– Ну хорошо. Дальше дорога легкая, может, еще на ’ару часов раньше ’рилетим. Что скажете?
Голос Мясника:
– Что сказать?
– На’ример: «С’асибо». Я тут вкалываю как ’роклятый, уже хвост отваливается.
Голос Ридры:
– Спасибо.
– Хм, ’ожалуйста. Ладно, отключаюсь. Извините, если ’омешал.
II
Мясник, я не знала! Даже не могла бы подумать! И в головах у них эхом раздался сдвоенный крик. Не могла бы, не могла. Этот свет…
Я ведь сказала Когтю! Я ему сказала, что ты, похоже, говоришь на языке, в котором нет слова «я», и что я такого языка не знаю; но на самом-то деле он все время был под носом – Вавилон-17!..
Конгруэнтные синапсы симпатически завибрировали, образы схлопнулись воедино, и из себя самой она создала, увидела его…
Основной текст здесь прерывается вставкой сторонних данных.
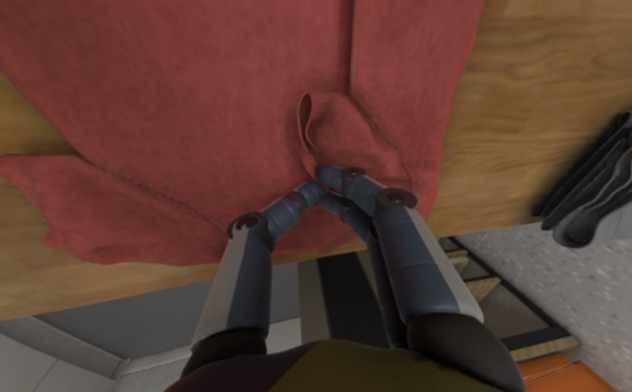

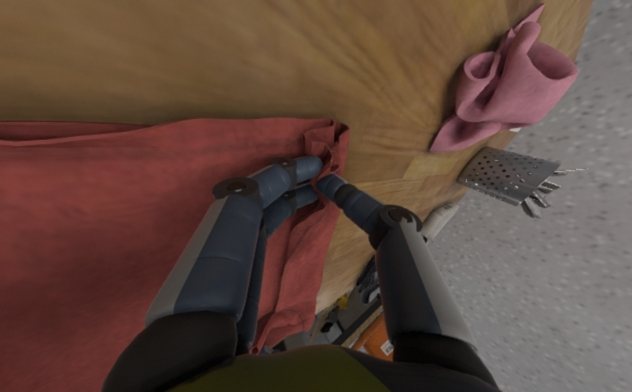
…В камере одиночного заключения на Титине, на выкрашенной зеленой краской стене, он своей шпорой поверх палимпсеста из нацарапанных тут за два столетия непристойностей начертил карту; когда он сбежит, они погонятся за ним по этому маршруту и он заведет их не в ту сторону. Она смотрела, как он три года мечется по этой клетке длиной в четыре фута, пока его мощное высокое тело не съежится до ста одного фунта и не рухнет под тяжестью цепей голода.
На трехпрядной веревке из слов выбралась она из ямы: голод, молод, молот, упасть, напасть, украсть, цепь, щель, цель.
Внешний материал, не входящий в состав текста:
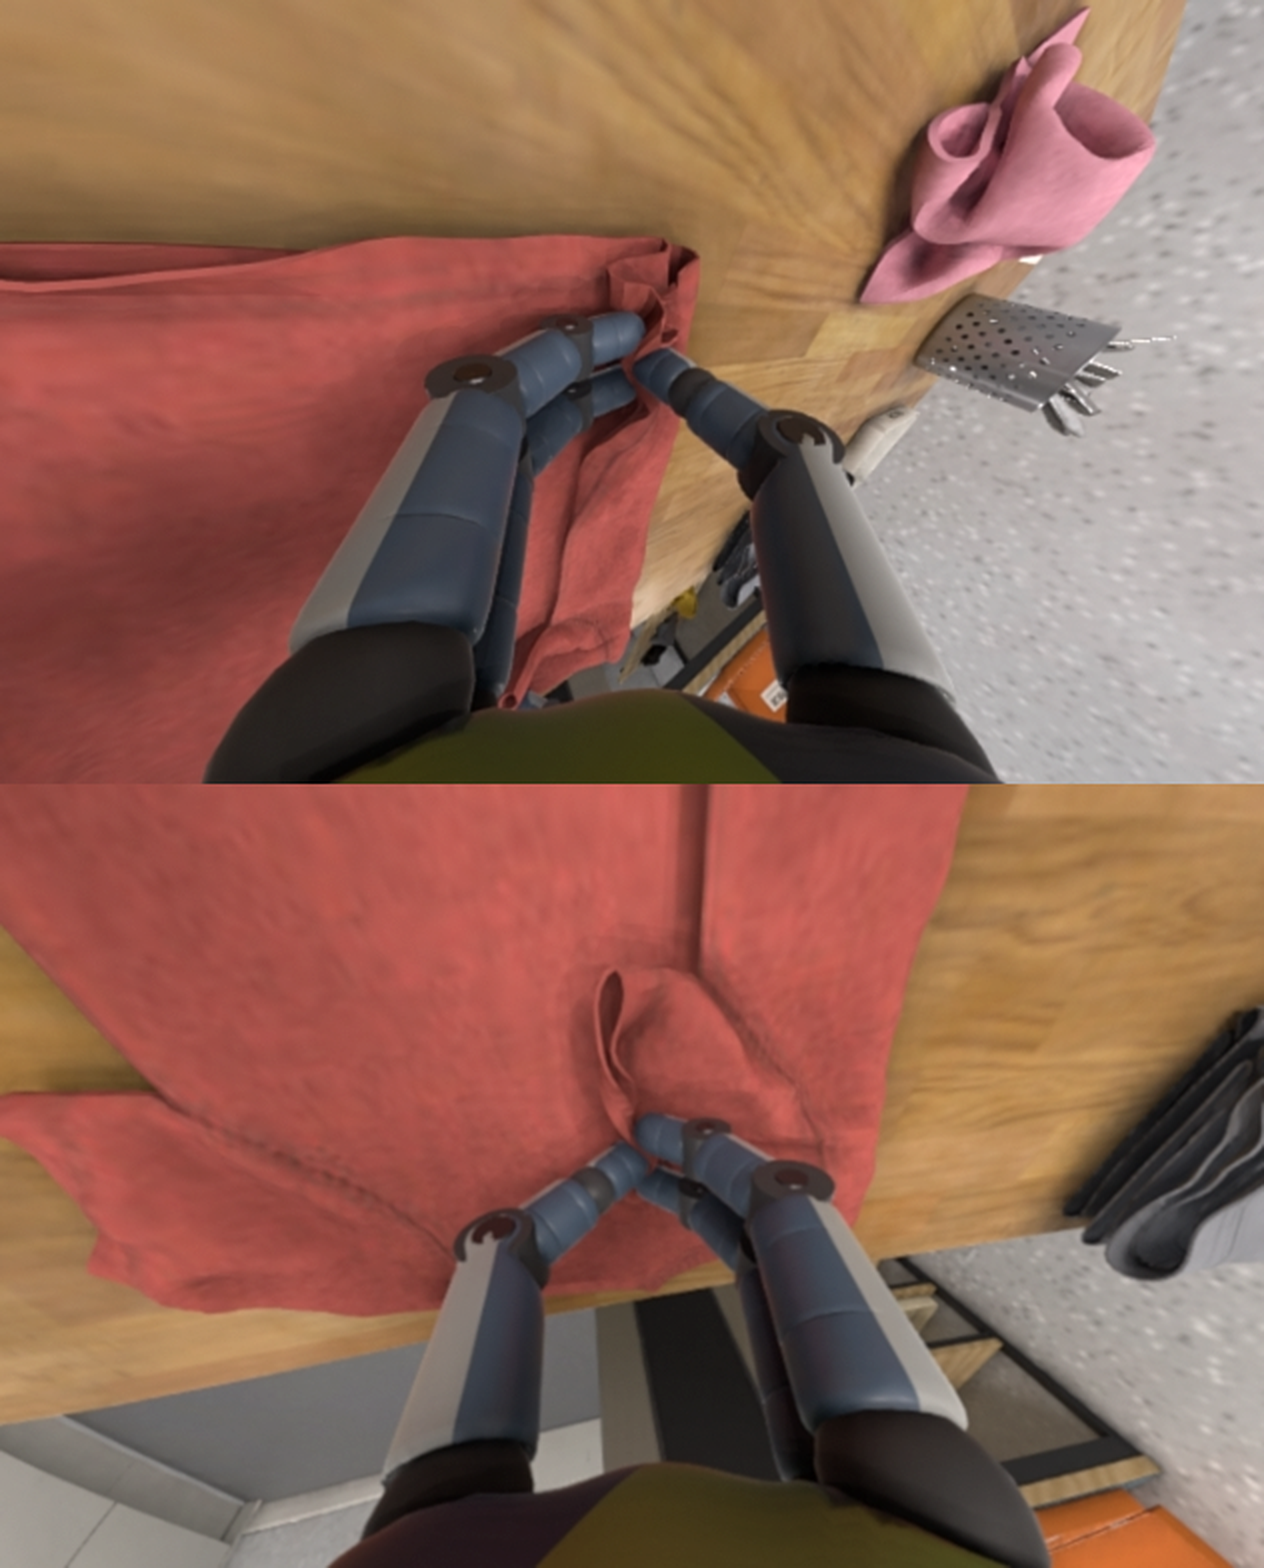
Он забрал в кассе свой выигрыш и по бордовому ковру пошел к выходу из казино «Космика», но путь преградил негр-крупье.
– Не рискнете сыграть еще раз, сэр? – сказал он, улыбаясь и посматривая на распухший от денег портфель. – Во что-нибудь достойное такого искусного игрока.
И его подвели к роскошной трехмерной шахматной доске с фигурами из глазурованной керамики.
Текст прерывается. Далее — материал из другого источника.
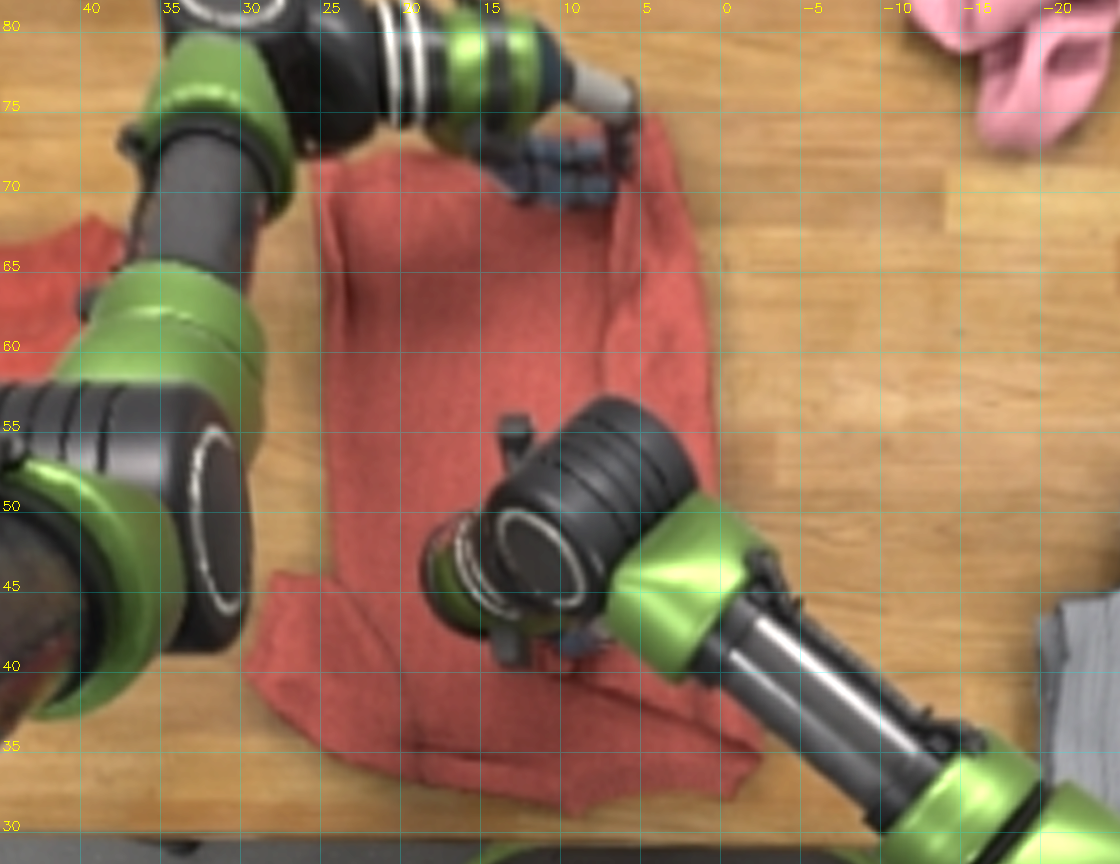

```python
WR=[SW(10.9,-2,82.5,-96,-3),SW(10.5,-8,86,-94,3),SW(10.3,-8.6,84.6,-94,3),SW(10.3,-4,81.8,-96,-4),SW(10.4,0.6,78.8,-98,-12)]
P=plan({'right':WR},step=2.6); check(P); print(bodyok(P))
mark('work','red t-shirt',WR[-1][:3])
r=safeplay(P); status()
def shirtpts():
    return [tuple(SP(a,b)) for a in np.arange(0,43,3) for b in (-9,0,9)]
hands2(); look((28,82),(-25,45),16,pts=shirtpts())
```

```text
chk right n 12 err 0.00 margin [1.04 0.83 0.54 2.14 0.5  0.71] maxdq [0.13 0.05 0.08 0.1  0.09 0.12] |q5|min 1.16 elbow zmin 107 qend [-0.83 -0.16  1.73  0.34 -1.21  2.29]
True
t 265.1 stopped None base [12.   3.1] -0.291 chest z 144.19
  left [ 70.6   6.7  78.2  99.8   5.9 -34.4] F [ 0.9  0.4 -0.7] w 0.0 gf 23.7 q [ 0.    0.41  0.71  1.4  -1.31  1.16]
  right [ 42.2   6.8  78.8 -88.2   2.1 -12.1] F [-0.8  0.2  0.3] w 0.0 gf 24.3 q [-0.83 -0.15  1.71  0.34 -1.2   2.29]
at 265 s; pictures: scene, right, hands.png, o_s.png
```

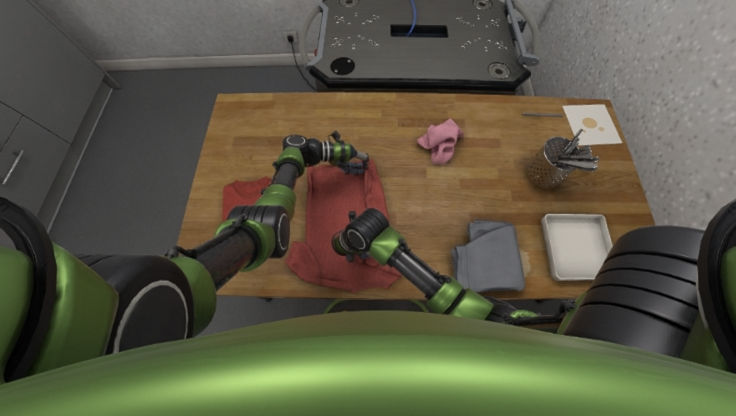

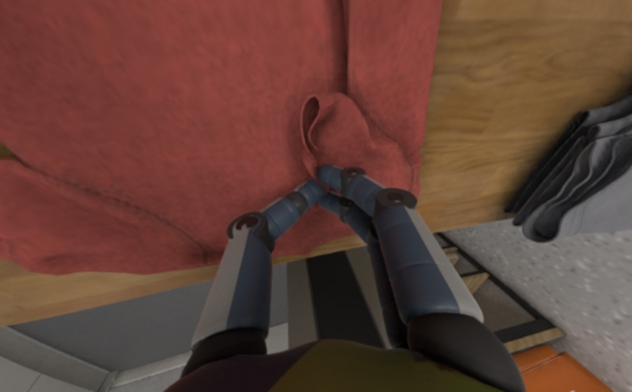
– Играете против нашего компьютера. Теряете фигуру – с вас тысяча кредитов. Берете фигуру – получаете столько же. За шах – плюс или минус пятьсот. Кто поставит мат, получает сумму всех денег на кону, помноженную на сто.
Ясно: хотят отбить его крупный выигрыш. А выиграл он в тот день и правда по-крупному.
– Я забираю деньги и иду домой, – сказал он крупье.
Тот улыбнулся:
– Казино настаивает, чтобы вы сыграли.
Ридра с изумлением смотрела, как Мясник пожимает плечами, поворачивается к компьютеру и ставит детский мат за семь ходов. Они отдали ему миллион кредитов – и, пока он шел к выходу, трижды попытались его убить. Безуспешно, зато он получил удовольствие, даже большее, чем от игры.
Ридра наблюдала, как он действует и думает в этих ситуациях, и ее сознание трепетало внутри его, изгибалось в унисон то его боли, то удовольствию, переживало его чувства – странные, лишенные идеи самости, бессловесные, волшебные, соблазнительные, таинственные.
Ей удалось выскочить из этого стремительного водоворота.
Она вошла в него, словно совершая какой-то странный, обратный сексуальный акт. Она ощущала его вокруг себя и чувствовала его боль.